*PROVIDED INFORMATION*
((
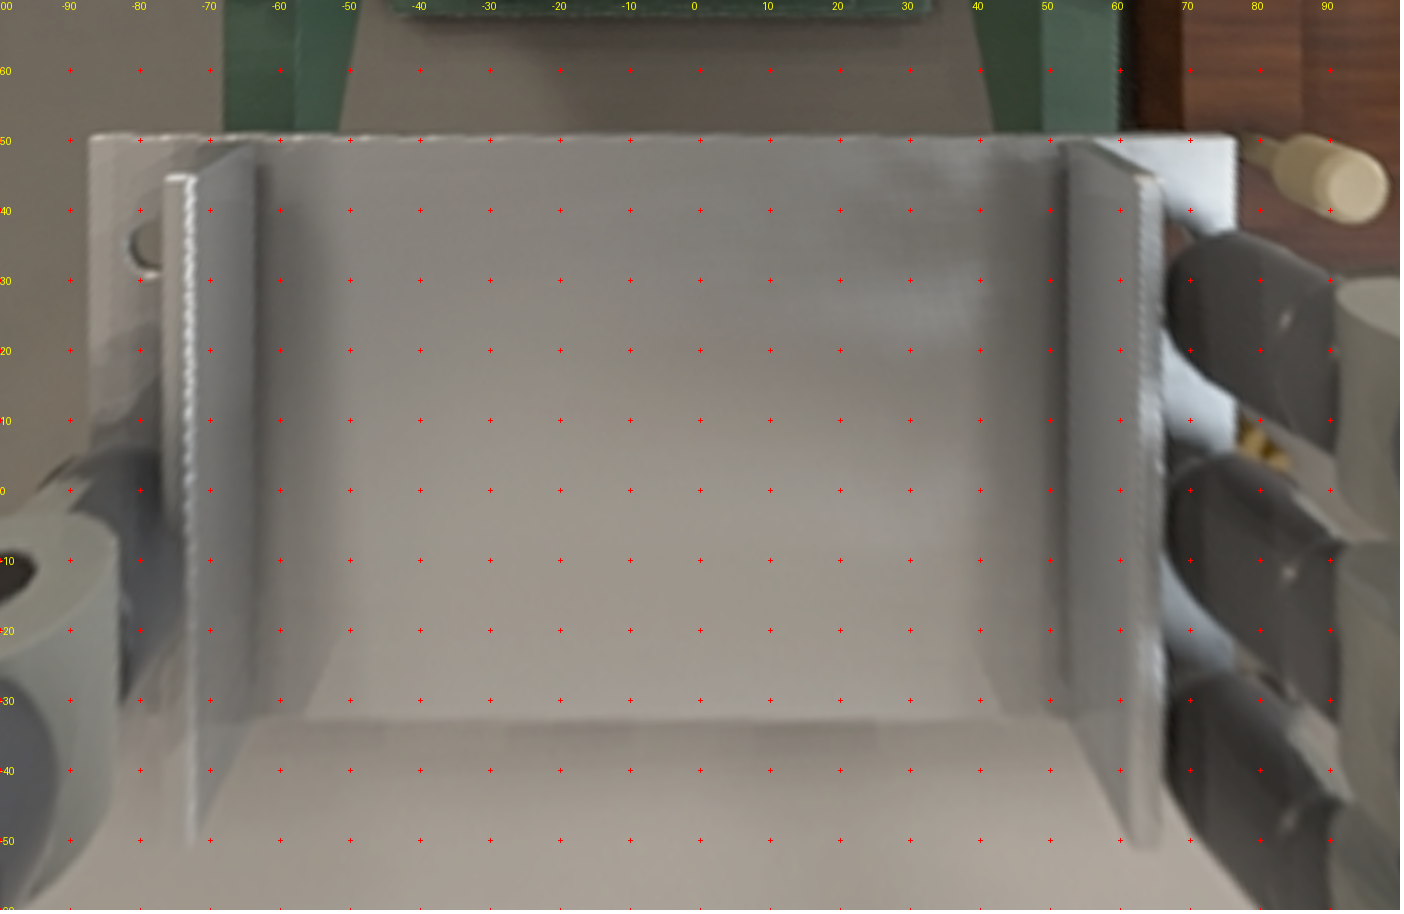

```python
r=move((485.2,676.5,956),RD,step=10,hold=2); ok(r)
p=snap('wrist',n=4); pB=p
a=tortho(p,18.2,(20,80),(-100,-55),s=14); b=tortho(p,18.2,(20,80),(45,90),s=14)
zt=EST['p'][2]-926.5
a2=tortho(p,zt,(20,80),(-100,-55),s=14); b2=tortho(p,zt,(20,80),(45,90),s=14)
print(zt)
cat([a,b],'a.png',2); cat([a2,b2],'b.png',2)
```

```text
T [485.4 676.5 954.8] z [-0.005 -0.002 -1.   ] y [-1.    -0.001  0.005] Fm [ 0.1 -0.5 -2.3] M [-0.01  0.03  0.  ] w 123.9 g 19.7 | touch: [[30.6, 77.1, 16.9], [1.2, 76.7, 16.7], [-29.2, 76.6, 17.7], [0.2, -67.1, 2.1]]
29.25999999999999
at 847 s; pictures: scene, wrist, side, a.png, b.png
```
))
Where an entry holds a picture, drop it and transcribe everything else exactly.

```python
r=move((485.2,676.5,956),RD,step=10,hold=2); ok(r)
p=snap('wrist',n=4); pB=p
a=tortho(p,18.2,(20,80),(-100,-55),s=14); b=tortho(p,18.2,(20,80),(45,90),s=14)
zt=EST['p'][2]-926.5
a2=tortho(p,zt,(20,80),(-100,-55),s=14); b2=tortho(p,zt,(20,80),(45,90),s=14)
print(zt)
cat([a,b],'a.png',2); cat([a2,b2],'b.png',2)
```

```text
T [485.4 676.5 954.8] z [-0.005 -0.002 -1.   ] y [-1.    -0.001  0.005] Fm [ 0.1 -0.5 -2.3] M [-0.01  0.03  0.  ] w 123.9 g 19.7 | touch: [[30.6, 77.1, 16.9], [1.2, 76.7, 16.7], [-29.2, 76.6, 17.7], [0.2, -67.1, 2.1]]
29.25999999999999
at 847 s; pictures: scene, wrist, side, a.png, b.png
```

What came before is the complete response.